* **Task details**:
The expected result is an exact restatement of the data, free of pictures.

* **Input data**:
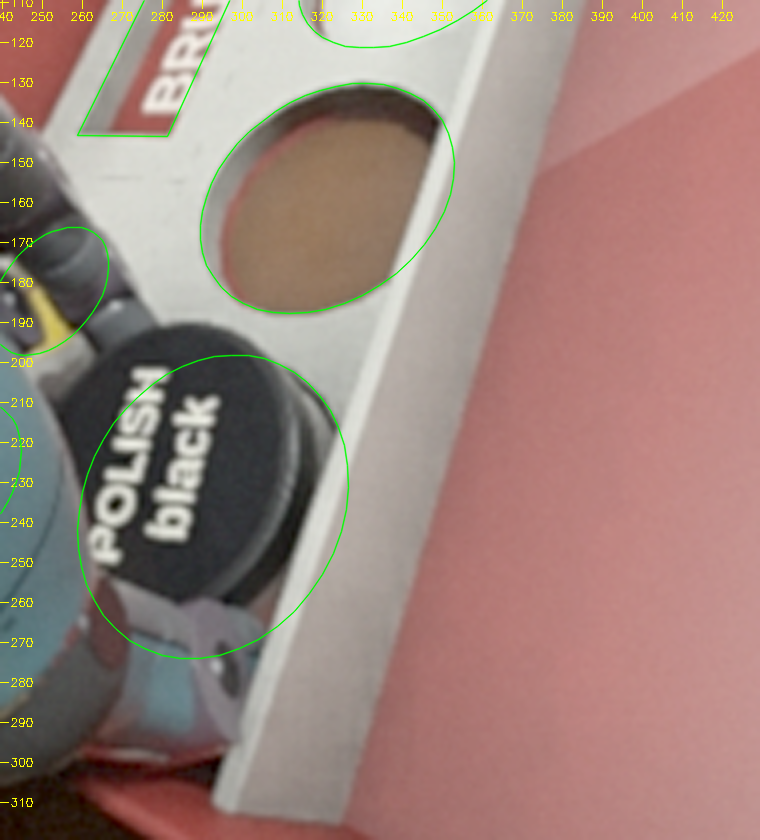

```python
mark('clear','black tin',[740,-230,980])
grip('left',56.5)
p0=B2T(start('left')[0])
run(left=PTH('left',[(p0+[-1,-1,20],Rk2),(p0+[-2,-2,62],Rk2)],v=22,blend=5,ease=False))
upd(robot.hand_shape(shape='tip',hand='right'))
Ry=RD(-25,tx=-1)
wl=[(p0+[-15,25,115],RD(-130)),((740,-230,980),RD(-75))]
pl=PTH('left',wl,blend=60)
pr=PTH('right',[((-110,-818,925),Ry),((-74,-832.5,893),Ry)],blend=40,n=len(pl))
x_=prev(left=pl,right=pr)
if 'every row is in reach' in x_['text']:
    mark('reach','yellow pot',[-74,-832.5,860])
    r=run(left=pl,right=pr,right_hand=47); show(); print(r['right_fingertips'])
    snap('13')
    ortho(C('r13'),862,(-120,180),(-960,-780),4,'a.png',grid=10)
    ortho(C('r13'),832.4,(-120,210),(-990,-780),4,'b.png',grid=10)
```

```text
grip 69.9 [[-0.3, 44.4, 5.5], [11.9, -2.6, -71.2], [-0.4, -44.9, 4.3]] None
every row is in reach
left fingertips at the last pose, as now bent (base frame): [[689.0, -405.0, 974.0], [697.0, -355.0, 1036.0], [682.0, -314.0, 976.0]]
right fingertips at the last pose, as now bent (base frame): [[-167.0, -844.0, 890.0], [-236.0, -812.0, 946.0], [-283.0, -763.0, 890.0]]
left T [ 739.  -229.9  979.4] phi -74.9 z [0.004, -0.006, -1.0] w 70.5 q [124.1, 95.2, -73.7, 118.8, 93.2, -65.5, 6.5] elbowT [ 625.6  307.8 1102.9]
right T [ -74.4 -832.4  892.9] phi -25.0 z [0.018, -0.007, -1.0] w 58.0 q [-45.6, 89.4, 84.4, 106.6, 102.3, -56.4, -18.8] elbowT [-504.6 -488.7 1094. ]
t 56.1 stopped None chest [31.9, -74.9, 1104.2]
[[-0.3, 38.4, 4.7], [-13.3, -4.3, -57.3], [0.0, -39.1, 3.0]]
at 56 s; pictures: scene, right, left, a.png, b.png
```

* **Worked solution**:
```python
mark('clear','black tin',[740,-230,980])
grip('left',56.5)
p0=B2T(start('left')[0])
run(left=PTH('left',[(p0+[-1,-1,20],Rk2),(p0+[-2,-2,62],Rk2)],v=22,blend=5,ease=False))
upd(robot.hand_shape(shape='tip',hand='right'))
Ry=RD(-25,tx=-1)
wl=[(p0+[-15,25,115],RD(-130)),((740,-230,980),RD(-75))]
pl=PTH('left',wl,blend=60)
pr=PTH('right',[((-110,-818,925),Ry),((-74,-832.5,893),Ry)],blend=40,n=len(pl))
x_=prev(left=pl,right=pr)
if 'every row is in reach' in x_['text']:
    mark('reach','yellow pot',[-74,-832.5,860])
    r=run(left=pl,right=pr,right_hand=47); show(); print(r['right_fingertips'])
    snap('13')
    ortho(C('r13'),862,(-120,180),(-960,-780),4,'a.png',grid=10)
    ortho(C('r13'),832.4,(-120,210),(-990,-780),4,'b.png',grid=10)
```

```text
grip 69.9 [[-0.3, 44.4, 5.5], [11.9, -2.6, -71.2], [-0.4, -44.9, 4.3]] None
every row is in reach
left fingertips at the last pose, as now bent (base frame): [[689.0, -405.0, 974.0], [697.0, -355.0, 1036.0], [682.0, -314.0, 976.0]]
right fingertips at the last pose, as now bent (base frame): [[-167.0, -844.0, 890.0], [-236.0, -812.0, 946.0], [-283.0, -763.0, 890.0]]
left T [ 739.  -229.9  979.4] phi -74.9 z [0.004, -0.006, -1.0] w 70.5 q [124.1, 95.2, -73.7, 118.8, 93.2, -65.5, 6.5] elbowT [ 625.6  307.8 1102.9]
right T [ -74.4 -832.4  892.9] phi -25.0 z [0.018, -0.007, -1.0] w 58.0 q [-45.6, 89.4, 84.4, 106.6, 102.3, -56.4, -18.8] elbowT [-504.6 -488.7 1094. ]
t 56.1 stopped None chest [31.9, -74.9, 1104.2]
[[-0.3, 38.4, 4.7], [-13.3, -4.3, -57.3], [0.0, -39.1, 3.0]]
at 56 s; pictures: scene, right, left, a.png, b.png
```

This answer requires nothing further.